Marco Potenziani, Italy , Massimiliano Corsini, Italy, Marco Callieri, Italy, Marco Di Benedetto, Italy, Federico Ponchio, Italy, Matteo Dellepiane, Italy, Roberto Scopigno, Italy

Published paper: An Advanced Solution For Publishing 3D Content On The Web

The deployment of 3D content on the Web gained momentum in many contexts. The Cultural Heritage field is a good example, since 3D data need to be published on the Web for many different purposes (presenting museum collections, displaying virtual reconstruction of ancient sites, showing connections between artefacts of interest, etc.); moreover, 3D data are often paired by other multimedia information and, finally, solutions should be cheap and high-fidelity.  The current approach for developing 3D graphics applications on the web is to employ WebGL, a graphics javascript API that is embedded in modern web browsers. WebGL was derived from the standard OpenGL graphics library and it has been recently adopted by all the major web browsers. Thanks to this, people that access a web site based on WebGL do not need to install any additional plugins or other applications to use the interactive 3D content of the web page.  The main problem related with the use of WebGL is the substantial technical skills the developers should master (such as web design, Javascript programming and knowledge of Computer Graphics) in order to implement an application.

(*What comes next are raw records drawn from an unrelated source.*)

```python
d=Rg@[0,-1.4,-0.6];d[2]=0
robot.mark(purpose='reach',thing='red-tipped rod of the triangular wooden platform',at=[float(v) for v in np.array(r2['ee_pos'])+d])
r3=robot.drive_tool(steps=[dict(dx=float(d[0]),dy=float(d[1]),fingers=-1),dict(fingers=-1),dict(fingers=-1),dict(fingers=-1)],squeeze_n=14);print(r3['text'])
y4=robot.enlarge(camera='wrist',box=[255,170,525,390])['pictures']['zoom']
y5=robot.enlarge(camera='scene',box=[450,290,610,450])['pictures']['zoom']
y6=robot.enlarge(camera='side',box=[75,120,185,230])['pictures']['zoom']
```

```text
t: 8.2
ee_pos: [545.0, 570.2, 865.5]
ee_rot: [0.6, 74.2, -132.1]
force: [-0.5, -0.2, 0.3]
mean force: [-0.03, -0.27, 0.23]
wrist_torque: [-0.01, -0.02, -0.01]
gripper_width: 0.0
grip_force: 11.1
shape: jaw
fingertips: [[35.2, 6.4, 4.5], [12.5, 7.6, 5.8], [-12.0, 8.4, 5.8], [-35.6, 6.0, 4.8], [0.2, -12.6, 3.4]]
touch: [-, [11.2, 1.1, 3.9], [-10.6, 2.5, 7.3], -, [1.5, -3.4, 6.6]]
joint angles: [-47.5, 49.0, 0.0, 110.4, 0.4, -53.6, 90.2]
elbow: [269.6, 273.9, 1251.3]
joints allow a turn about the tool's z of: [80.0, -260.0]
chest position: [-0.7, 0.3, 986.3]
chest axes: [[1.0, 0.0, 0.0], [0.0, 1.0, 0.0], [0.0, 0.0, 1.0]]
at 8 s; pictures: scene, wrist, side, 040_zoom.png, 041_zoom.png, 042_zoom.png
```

We present 3DHop (3D Heritage Online Presenter), an advance technological solution that allows people without high/mid level programming skills to be able to publish 3D content on the Web in several forms. This technology consists in a set of components and templates for the online visualization that have in common the characteristics to be easily modifiable with a minimal effort to obtain the desired final effect. This technology has been developed in the context of a few EU projects and it has been already used in Virtual Museums projects. 3DHop is now reaching its maturity and becomes a solid tool open to the Cultural Heritage community, reducing the learning curve and speeding up the implementation of virtual museums and of on-line interactive presentations.

From a technical point of view, 3DHop is based on SpiderGL, a  support library built on top of WebGL and developed by CNR-ISTI. A brief overview of this library will also be given in the presentation.